Incompetent Candidate For High Political Office—I Hope Of The Year, But Somehow, I Fear Not: Harley Brown

Harley BrownThe incompetence of  people like Harley Brown, a GOP candidate for Governor of Idaho, running in the primary, makes me angry and sad.

Some will protest that candidates for office have no ethical obligation to be competent. After all, running a bad campaign is its own punishment: you lose. That is not necessarily true, however, particularly in the states, but even if it is true, you can do a lot of damage while losing.
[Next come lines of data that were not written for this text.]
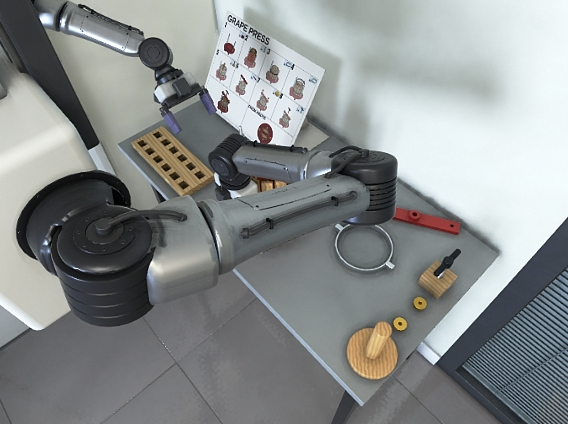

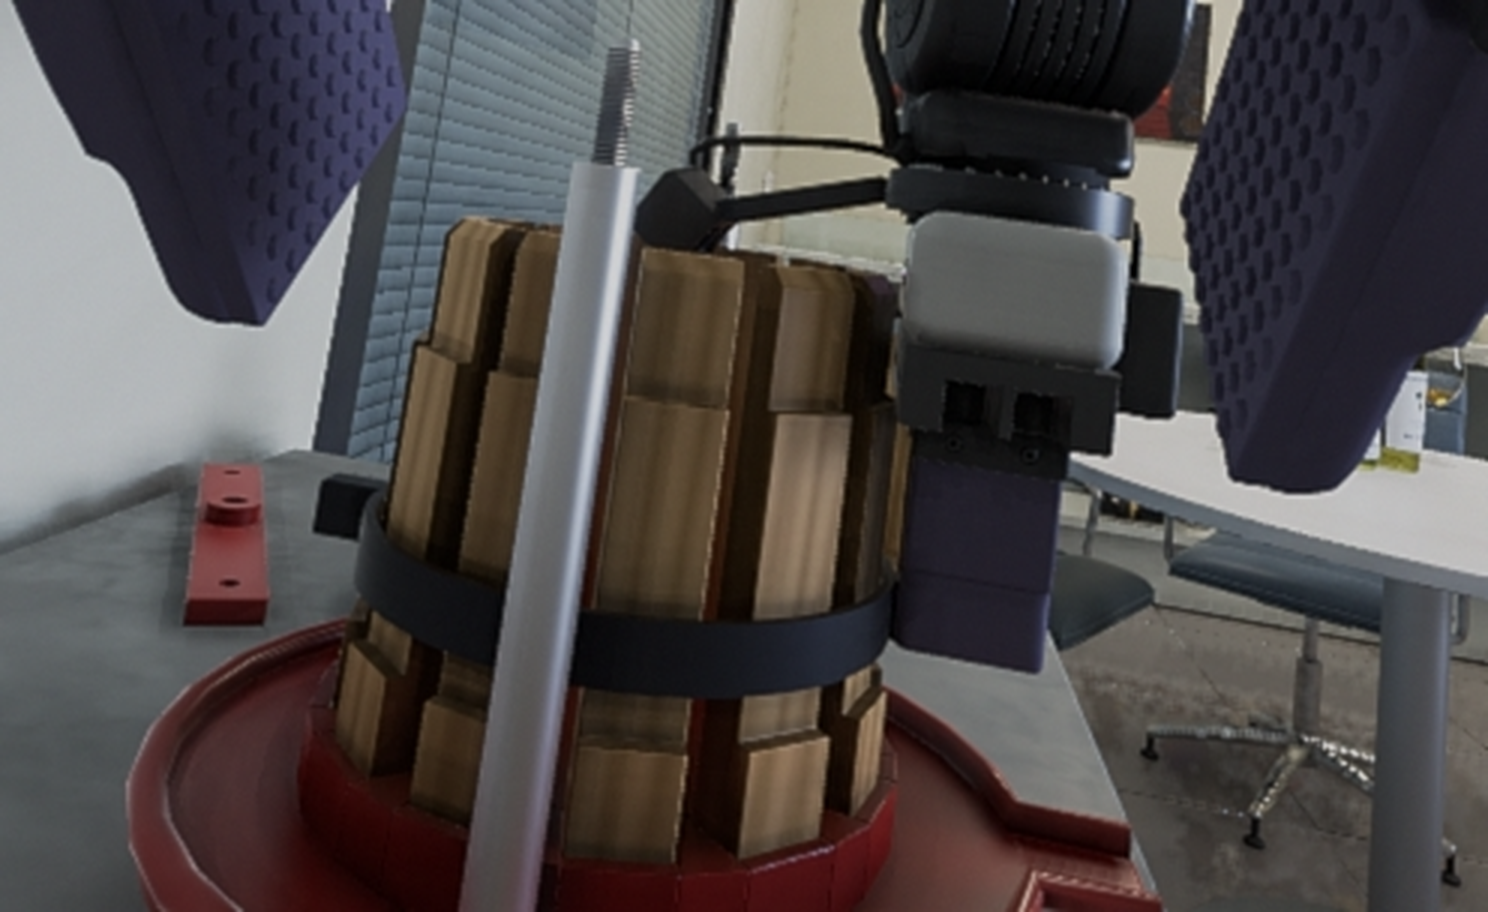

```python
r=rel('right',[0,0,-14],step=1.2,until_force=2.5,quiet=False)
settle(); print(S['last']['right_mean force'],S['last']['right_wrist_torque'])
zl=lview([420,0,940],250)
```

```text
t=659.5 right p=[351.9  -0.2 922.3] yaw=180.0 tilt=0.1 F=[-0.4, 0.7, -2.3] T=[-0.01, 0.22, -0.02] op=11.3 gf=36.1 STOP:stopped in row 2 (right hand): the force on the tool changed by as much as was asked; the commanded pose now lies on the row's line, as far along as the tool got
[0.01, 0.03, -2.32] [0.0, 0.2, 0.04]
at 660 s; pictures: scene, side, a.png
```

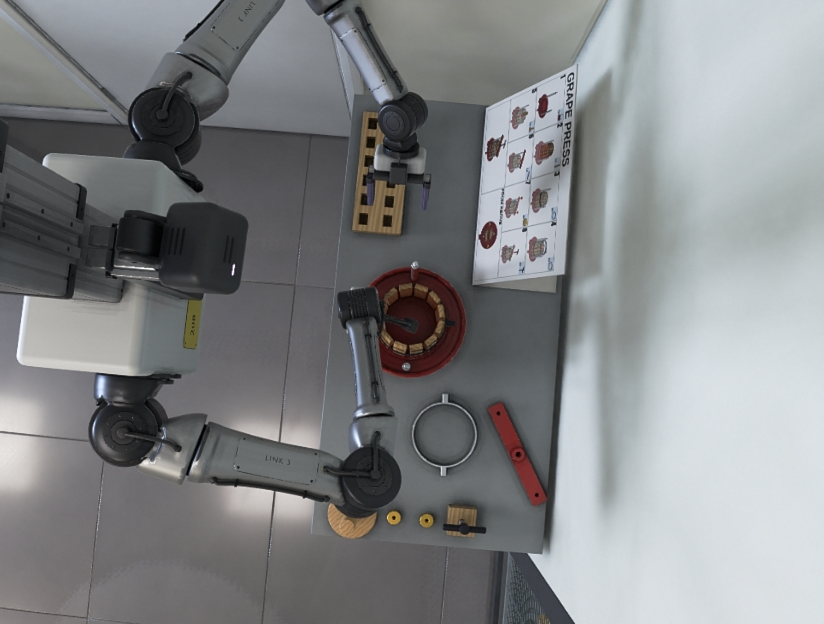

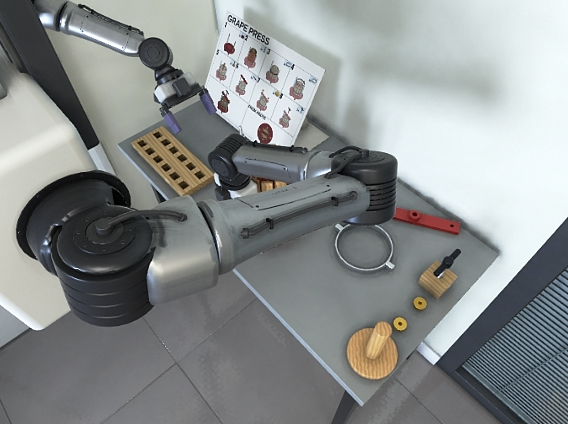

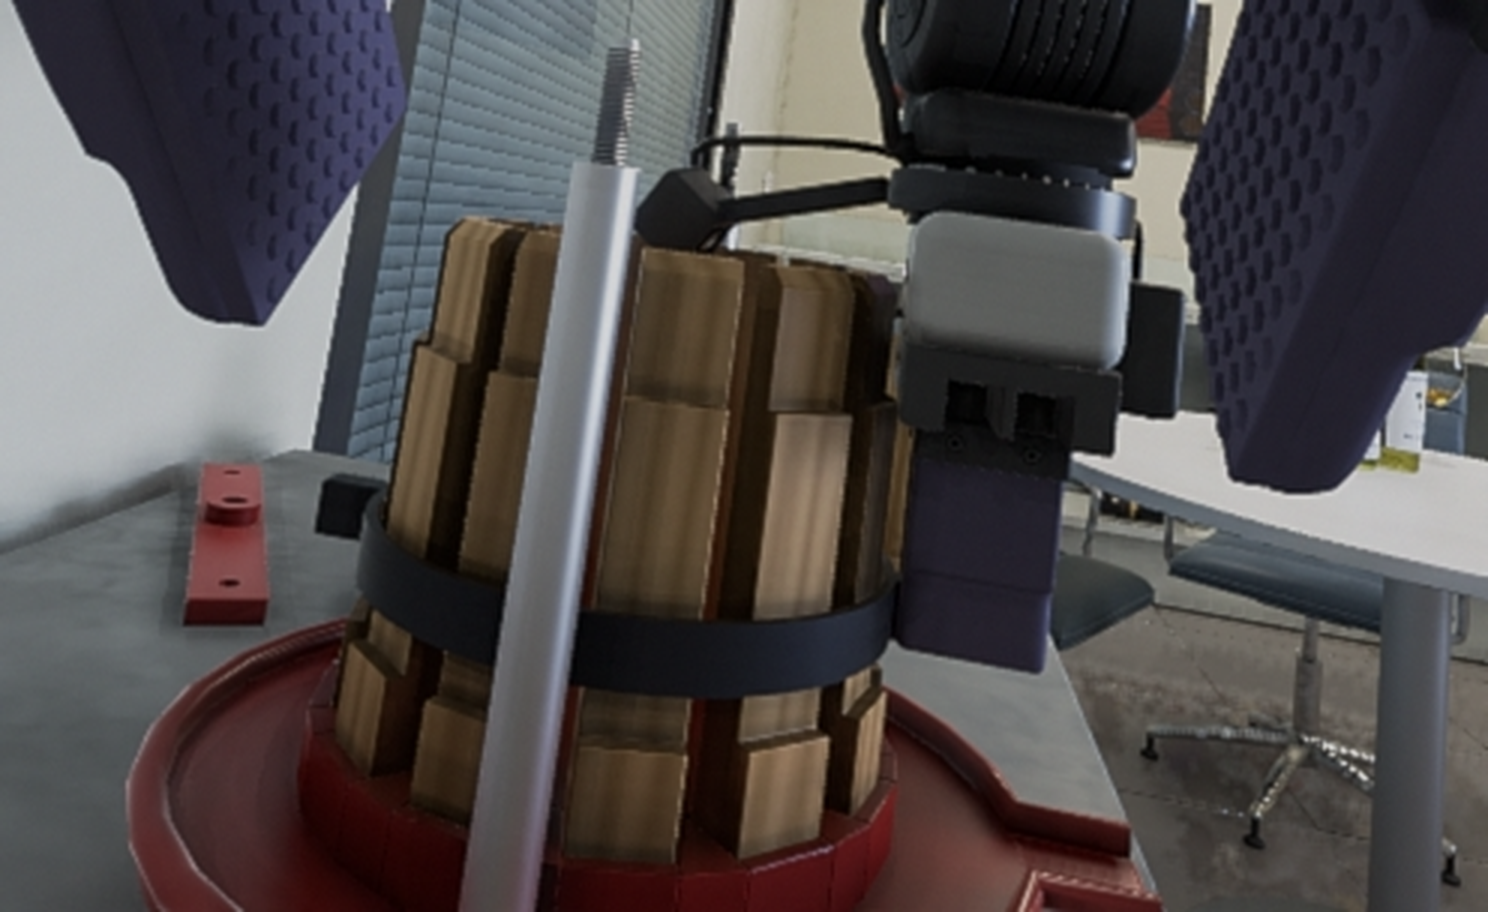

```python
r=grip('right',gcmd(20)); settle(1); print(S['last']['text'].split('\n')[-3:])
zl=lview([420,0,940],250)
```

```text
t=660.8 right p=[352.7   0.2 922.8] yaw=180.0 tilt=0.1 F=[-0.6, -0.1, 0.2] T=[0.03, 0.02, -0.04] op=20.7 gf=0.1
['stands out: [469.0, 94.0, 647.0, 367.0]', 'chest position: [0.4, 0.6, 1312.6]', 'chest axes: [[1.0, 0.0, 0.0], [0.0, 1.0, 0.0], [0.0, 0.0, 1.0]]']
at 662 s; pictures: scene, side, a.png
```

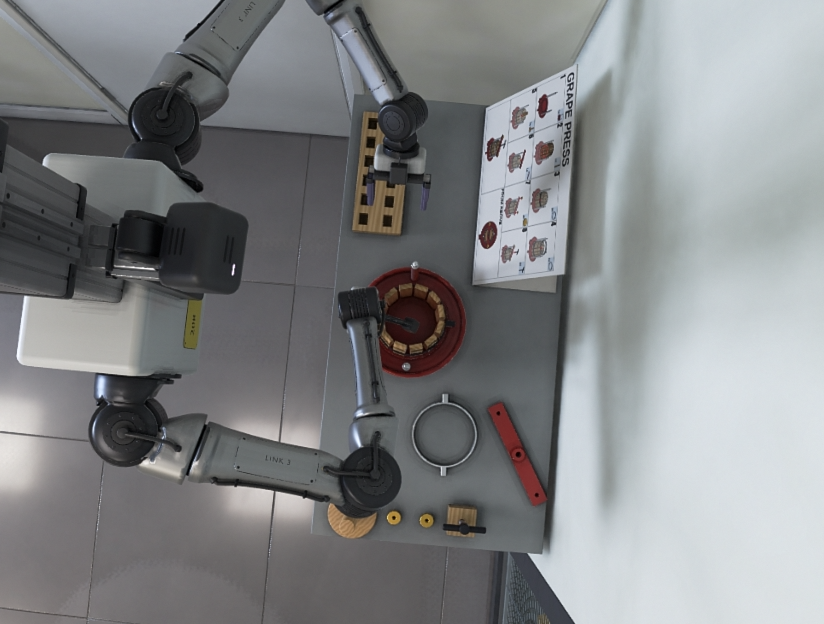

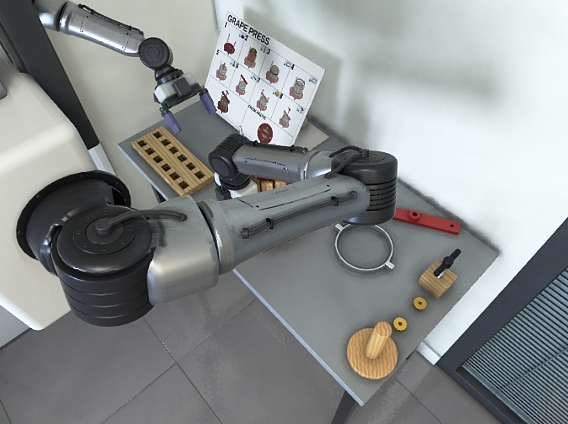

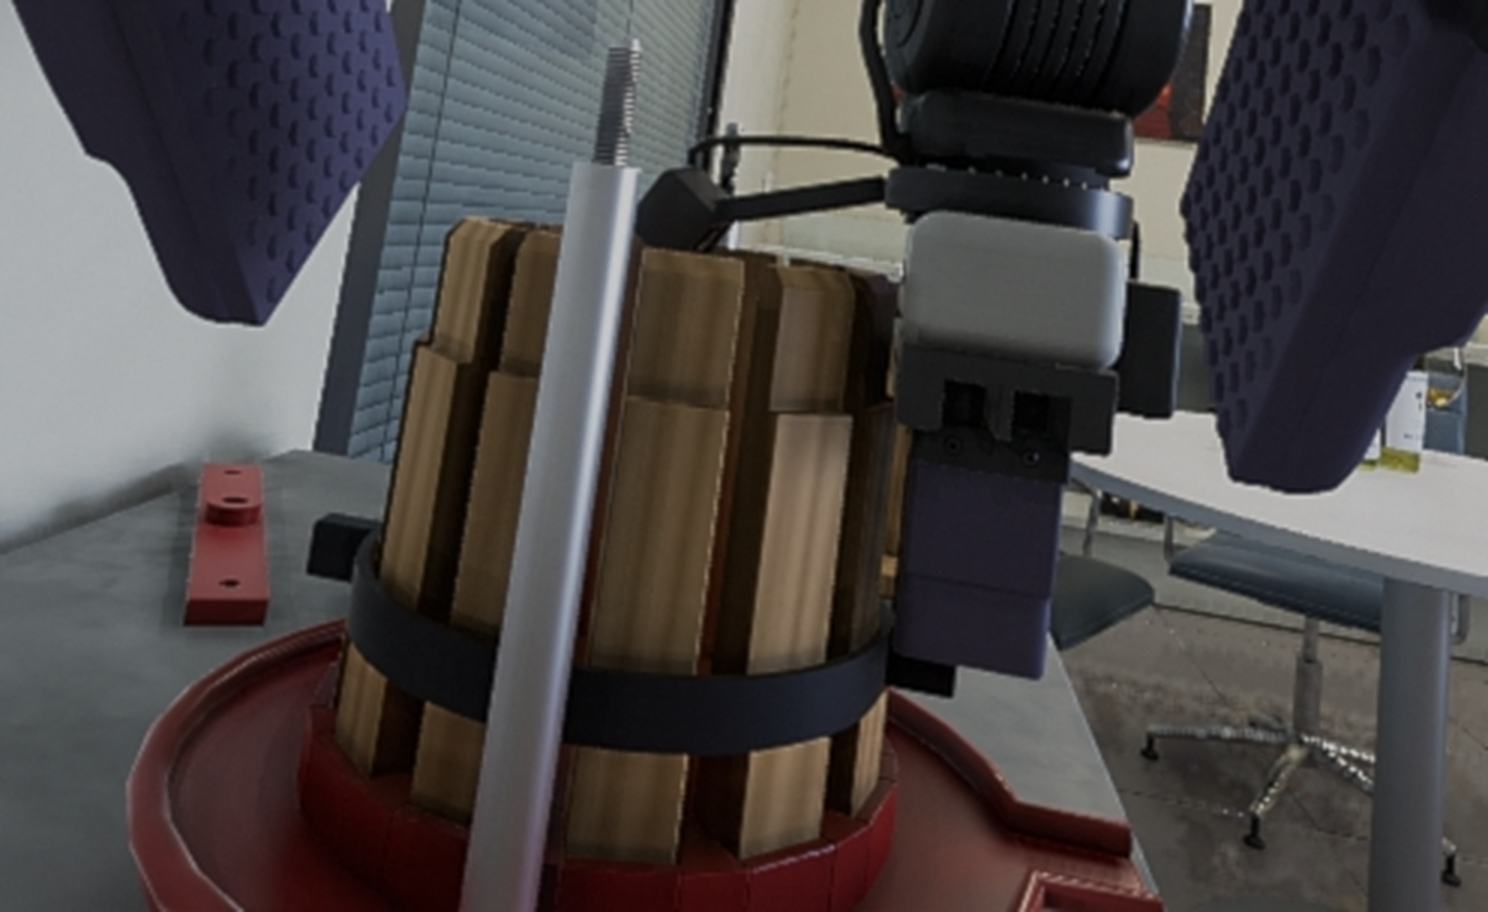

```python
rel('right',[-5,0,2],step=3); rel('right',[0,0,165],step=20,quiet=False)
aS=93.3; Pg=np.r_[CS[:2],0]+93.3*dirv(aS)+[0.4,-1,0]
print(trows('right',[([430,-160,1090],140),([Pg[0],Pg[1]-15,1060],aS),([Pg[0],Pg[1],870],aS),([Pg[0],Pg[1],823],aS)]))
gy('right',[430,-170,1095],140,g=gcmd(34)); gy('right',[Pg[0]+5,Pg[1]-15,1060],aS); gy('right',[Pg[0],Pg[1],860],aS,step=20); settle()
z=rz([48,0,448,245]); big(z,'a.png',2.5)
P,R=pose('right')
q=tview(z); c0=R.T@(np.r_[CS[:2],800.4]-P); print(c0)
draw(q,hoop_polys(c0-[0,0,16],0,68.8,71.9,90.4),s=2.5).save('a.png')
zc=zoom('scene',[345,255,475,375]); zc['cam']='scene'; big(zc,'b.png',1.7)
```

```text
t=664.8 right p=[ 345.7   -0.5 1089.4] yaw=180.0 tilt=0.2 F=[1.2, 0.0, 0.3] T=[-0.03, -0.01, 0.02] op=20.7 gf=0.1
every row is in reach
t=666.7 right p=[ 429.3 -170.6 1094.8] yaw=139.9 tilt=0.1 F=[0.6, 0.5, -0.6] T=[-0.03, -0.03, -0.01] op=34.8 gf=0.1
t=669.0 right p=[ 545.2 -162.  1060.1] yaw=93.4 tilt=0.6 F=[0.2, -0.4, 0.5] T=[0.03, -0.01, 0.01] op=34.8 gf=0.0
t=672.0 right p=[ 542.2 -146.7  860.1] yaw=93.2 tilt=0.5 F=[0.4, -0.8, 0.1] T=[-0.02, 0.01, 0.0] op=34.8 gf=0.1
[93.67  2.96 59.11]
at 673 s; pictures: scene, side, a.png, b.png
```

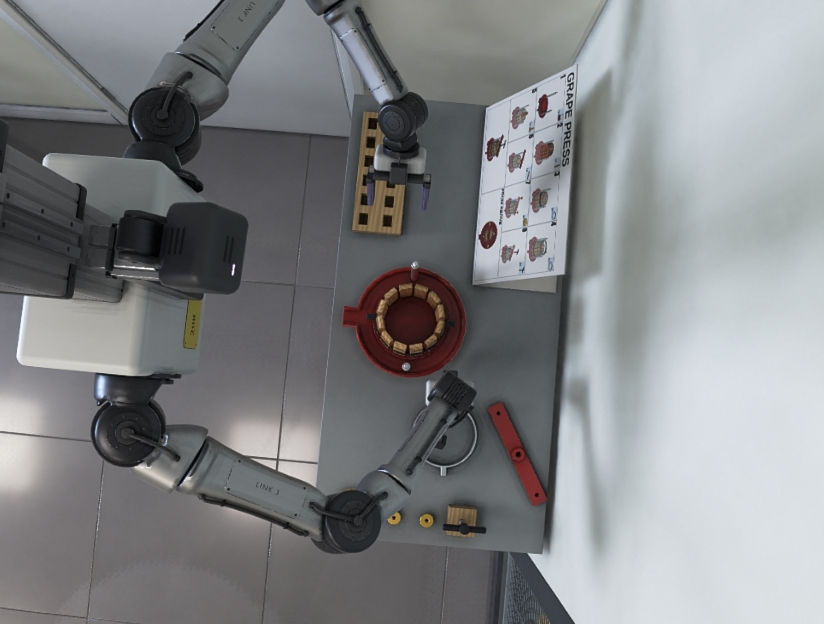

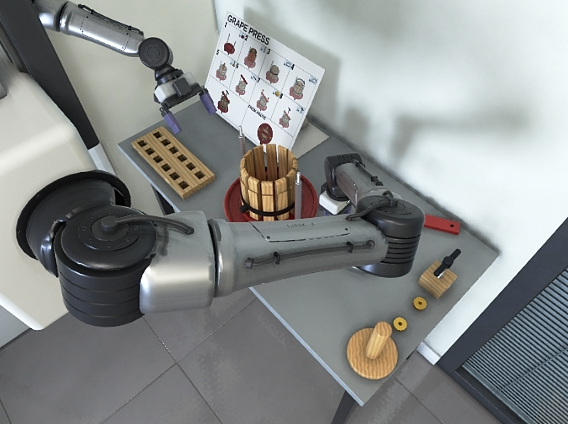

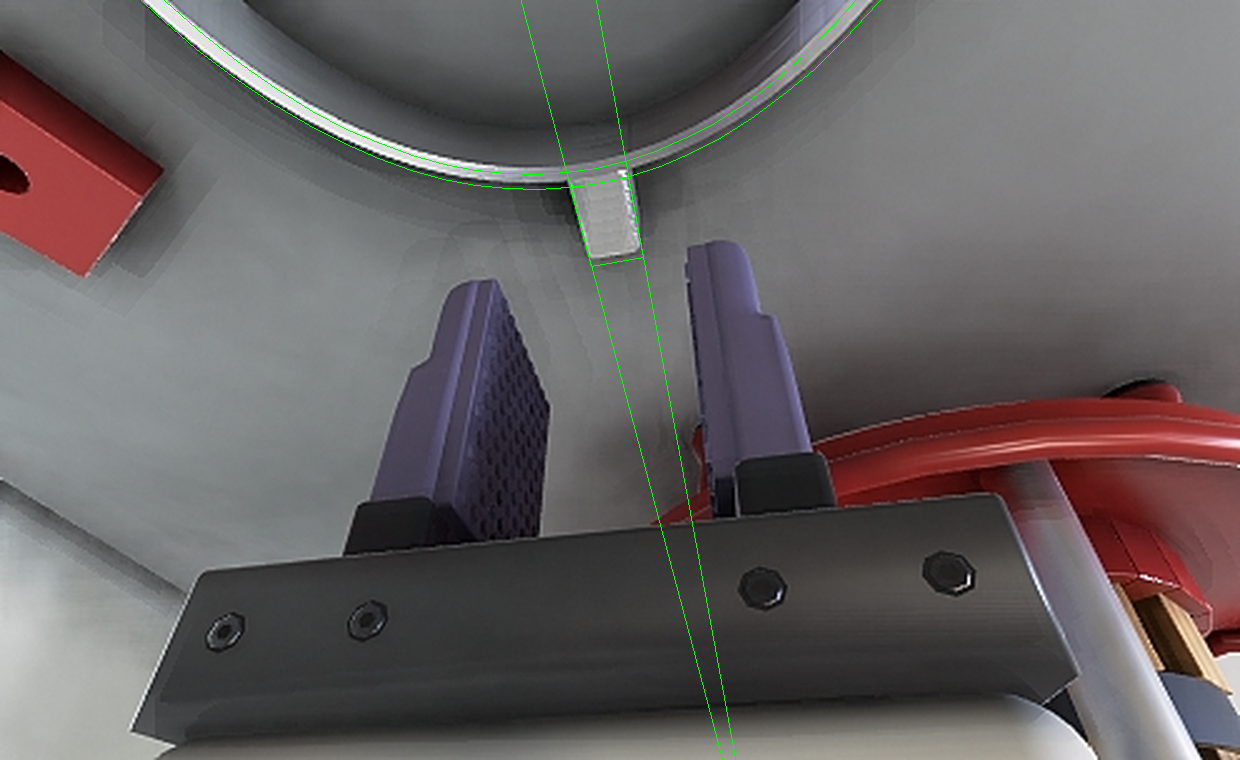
Like any other role, task, or job, running for a high elected office like governor of a state comes with responsibilities. For one thing, other people would like to run, work hard at it, and in the process, help democracy work better by giving voters a choice. Incompetent candidates like Brown not only block someone from running who might be good at it, they also give voters less choice, and sometimes, no choice at all. Those who complain about President Obama should review the pathetic campaign performance of John McCain. All these years to prepare, and he couldn’t master the skill of reading from a teleprompter without looking like he had been zapped by Dr. Strange and sounding like a Rotary Club awardee who begins his speech with “Unaccustomed as I am to public speaking…”?

There is more to resent about inept candidates, but let us focus on what makes Brown so awful. Many Idahoans were introduced to him during the recent Republican candidates debate, in which he began the night dressed like a superannuated biker, which is apparently what he is, or maybe Santa Claus in the throes of a mid-life crisis. Then he launched into what is obviously going to be his real schtick: blue collar, redneck sensibilities as imagined in the stereotyped  dreams of Bill Maher, delivered in wince-inducing bumper-sticker slogans and bad jokes that would be the low-lights of the worst stag party routine of all time.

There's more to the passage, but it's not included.